Without probate having been obtained in respect of Mr A’s Will, how can Mrs B’s executors be protected against the possibility of a later Will being found with different executors and beneficiaries? If professional executors were involved, I am sure they would obtain probate.
I would not be comfortable paying sale proceeds to trustees when I am aware there is an interest from another estate. I would not want to test that on the firms insurance in the event of a claim.
I am quite surprised that so many here are advocating circumventing getting a Grant - while it may not be strictly necessary does it not provide security as to where the half share of the sale funds ought to be going?
I would be interested to know how practitioners are advising their conveyancing colleagues to deal with the proceeds of sale in this type of scenario .
If 2 trustees are appointed , are conveyancers protected if they pay out by cheque or to a joint bank account in the name of the 2 trustees or , as is likely, if there is no joint account to an account in one of their names on their joint instruction?
Or are they asking questions about the estate of each of the deceased owners and insisting on seeing a Grant of probate for each will?
Is the only safe way to insist on a Grant of Probate for each estate and for the PRs to open an executors’ bank accounts and pay 50% of the proceeds into each account ?
Presumably the trustees of the first will trust have to complete a tax return and claim PPR exemption before they can pay out the beneficiaries?
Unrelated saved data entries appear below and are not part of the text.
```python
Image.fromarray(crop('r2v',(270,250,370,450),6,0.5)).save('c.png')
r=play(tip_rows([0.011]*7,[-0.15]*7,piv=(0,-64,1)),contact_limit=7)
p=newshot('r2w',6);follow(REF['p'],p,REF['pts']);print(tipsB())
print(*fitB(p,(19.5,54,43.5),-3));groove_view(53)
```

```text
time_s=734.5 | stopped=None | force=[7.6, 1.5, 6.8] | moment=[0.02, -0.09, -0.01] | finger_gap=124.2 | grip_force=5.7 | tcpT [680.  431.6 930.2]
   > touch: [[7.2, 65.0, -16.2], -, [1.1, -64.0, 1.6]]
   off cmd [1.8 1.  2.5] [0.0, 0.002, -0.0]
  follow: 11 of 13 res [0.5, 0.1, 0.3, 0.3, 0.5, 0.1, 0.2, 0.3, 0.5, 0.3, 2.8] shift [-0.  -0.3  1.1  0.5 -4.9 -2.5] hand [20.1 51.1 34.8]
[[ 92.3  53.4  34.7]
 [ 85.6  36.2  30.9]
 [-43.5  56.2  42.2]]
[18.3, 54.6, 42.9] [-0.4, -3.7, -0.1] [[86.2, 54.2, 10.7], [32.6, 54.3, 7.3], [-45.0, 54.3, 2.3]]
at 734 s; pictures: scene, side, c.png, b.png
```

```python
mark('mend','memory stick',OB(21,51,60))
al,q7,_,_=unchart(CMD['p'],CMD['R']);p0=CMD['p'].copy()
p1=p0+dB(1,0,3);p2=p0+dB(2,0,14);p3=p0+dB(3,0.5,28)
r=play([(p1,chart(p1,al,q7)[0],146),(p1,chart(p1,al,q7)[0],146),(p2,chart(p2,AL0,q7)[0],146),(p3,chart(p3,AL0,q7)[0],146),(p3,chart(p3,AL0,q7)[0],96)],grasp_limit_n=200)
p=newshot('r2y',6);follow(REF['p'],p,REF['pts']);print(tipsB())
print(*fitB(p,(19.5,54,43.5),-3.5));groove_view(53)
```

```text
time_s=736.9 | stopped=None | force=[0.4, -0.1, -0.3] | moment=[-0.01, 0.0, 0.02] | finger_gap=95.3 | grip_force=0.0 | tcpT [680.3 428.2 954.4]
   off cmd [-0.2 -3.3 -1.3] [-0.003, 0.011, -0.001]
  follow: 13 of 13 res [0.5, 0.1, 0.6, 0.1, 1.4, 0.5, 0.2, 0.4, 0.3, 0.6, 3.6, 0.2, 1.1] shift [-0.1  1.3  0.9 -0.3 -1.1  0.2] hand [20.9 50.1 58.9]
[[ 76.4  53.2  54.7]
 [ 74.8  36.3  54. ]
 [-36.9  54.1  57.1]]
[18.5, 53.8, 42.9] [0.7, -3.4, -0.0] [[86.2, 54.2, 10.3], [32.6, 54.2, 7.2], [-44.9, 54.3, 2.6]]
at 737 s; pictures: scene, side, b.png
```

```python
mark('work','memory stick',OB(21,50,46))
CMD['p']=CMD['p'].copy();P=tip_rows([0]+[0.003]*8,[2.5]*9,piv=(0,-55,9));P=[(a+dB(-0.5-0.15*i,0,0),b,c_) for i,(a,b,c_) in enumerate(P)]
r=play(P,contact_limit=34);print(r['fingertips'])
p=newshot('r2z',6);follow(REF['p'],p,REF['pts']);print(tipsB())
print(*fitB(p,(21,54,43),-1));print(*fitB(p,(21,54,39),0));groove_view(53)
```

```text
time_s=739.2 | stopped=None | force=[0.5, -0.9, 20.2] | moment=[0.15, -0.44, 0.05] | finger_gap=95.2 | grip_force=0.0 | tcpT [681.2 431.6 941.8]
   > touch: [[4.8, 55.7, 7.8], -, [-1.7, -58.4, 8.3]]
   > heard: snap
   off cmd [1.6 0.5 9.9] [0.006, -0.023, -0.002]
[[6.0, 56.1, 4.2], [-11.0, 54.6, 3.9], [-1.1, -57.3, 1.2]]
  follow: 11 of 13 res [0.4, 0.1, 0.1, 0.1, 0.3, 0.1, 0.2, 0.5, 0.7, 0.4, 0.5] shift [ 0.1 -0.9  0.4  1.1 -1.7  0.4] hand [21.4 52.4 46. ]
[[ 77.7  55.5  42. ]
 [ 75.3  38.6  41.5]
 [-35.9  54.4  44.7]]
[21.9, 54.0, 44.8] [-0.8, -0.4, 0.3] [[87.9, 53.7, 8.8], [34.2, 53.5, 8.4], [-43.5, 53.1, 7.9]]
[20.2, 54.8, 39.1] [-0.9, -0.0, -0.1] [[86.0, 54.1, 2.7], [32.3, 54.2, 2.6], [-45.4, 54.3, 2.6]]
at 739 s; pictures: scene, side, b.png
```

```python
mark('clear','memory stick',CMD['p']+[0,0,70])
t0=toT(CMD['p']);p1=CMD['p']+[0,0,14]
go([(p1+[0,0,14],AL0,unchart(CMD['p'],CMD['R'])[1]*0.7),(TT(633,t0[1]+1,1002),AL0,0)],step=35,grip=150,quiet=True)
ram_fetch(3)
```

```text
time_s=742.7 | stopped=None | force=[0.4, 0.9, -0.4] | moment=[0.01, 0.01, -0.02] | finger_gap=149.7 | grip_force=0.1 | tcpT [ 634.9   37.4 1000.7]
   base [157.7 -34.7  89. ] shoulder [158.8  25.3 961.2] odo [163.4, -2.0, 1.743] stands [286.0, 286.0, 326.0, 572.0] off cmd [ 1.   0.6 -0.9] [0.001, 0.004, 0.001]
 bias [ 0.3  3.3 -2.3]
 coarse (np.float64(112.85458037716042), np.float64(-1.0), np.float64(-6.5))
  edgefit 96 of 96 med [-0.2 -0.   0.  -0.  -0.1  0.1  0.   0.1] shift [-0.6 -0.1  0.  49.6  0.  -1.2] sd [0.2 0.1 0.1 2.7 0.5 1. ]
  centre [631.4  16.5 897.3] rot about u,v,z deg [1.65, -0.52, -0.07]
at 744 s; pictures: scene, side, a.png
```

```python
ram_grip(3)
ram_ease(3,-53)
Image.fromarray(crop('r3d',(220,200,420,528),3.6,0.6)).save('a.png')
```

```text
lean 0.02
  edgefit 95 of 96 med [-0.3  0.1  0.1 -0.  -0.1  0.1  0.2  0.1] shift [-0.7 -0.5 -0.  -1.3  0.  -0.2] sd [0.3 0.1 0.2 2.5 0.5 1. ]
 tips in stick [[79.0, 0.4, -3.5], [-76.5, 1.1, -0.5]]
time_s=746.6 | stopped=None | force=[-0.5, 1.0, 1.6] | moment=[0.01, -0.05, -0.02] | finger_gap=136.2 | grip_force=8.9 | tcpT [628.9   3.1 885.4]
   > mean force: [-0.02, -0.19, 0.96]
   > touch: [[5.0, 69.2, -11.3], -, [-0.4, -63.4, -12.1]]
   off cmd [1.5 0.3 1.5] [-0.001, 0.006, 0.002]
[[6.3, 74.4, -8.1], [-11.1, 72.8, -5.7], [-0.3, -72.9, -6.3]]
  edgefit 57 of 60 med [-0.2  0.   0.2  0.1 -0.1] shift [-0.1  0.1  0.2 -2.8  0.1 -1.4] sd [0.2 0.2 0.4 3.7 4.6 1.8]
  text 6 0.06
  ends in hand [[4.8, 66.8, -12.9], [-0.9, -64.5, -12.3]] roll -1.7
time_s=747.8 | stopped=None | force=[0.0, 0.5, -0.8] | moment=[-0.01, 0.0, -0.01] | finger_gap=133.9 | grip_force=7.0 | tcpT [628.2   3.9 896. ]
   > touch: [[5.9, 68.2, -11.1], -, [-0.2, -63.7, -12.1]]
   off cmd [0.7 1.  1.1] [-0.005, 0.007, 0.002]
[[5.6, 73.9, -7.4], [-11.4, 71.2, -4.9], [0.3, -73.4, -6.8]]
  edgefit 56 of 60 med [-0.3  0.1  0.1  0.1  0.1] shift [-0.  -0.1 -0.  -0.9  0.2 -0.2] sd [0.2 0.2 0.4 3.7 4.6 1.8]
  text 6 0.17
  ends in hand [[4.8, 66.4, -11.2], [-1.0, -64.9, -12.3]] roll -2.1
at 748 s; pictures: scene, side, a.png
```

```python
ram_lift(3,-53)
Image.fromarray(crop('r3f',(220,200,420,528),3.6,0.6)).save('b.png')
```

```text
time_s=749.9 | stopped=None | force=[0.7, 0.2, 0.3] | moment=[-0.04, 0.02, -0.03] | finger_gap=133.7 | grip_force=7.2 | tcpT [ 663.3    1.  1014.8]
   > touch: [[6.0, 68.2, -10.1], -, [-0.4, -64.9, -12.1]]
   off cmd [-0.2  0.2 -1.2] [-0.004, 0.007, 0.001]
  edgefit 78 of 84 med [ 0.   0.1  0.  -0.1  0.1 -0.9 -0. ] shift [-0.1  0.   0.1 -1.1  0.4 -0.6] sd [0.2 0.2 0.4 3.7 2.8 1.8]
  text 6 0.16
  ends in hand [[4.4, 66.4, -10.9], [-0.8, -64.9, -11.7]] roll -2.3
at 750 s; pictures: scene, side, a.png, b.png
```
I am sure this scenario will become much more common given the popularity of this type of will.
Strictly from a conveyancing point of view there is nothing preventing Mrs B’s 2 executors/trustees selling the property
However, the Purchaser’s Solicitor is correct in insisting on a Grant being extracted in Mr A’s estate so that Mr A’s executors/trustees can be a party to the sale affording the protection that the sale proceeds have been distributed correctly.
I agree with Paul’s analysis but I often come across this scenario when on death of Mr A, no grant is taken out and Mrs B appoints new Trustees of the legal estate at that point (usually the Trustees of Mr A). On Mrs B’s death trustees are already in place and from a conveyancing perspective, potentially no need to obtain a grant of Probate.
As a Private Client lawyer this just seems wrong and I often find myself trying to convince Executors of the need to take out a Grant for the reasons Paul states.
Can the executors of Mrs A sell the property in that capacity?
As executors of the last surviving trustee they can only do what the deceased could do, until the appointment of new trustees (s.18(2) Trustee Act 1925). Accordingly, if the deceased on their own could not have given a valid receipt for capital monies, how can their executors do so (applying s.18(3) TA 1925)? However, if the executors appoint themselves as trustees before the sale completes, there will then be 2 trustees.
I understand HM Land Registry might not take the point. If that is the case, then there is a risk that anyone buying former joint property from the personal representatives of the last surviving trustee might find their title impugned.
I view things differently to Gary. To me the position appears to be:
i) some solicitors think you don’t need the grant; and
ii) others think that you do.
(Perhaps you could say it is a private client/conveyancing solicitor debate.)
If we begin to lean to a position where the purchaser’s solicitor is ‘correct’ in insisting on a grant, then surely you need a grant.
What to do now. Go to Counsel? Counsel have already stated their position in this thread and for what it is worth I concur with that. However, I think it is important that we resist the temptation to obtain a grant because the purchaser insists on it. Some official land registry/STEP guidance would be welcome. (I do appreciate that there are risks involved in not obtaining the grant but that is a matter for the seller not the purchaser.)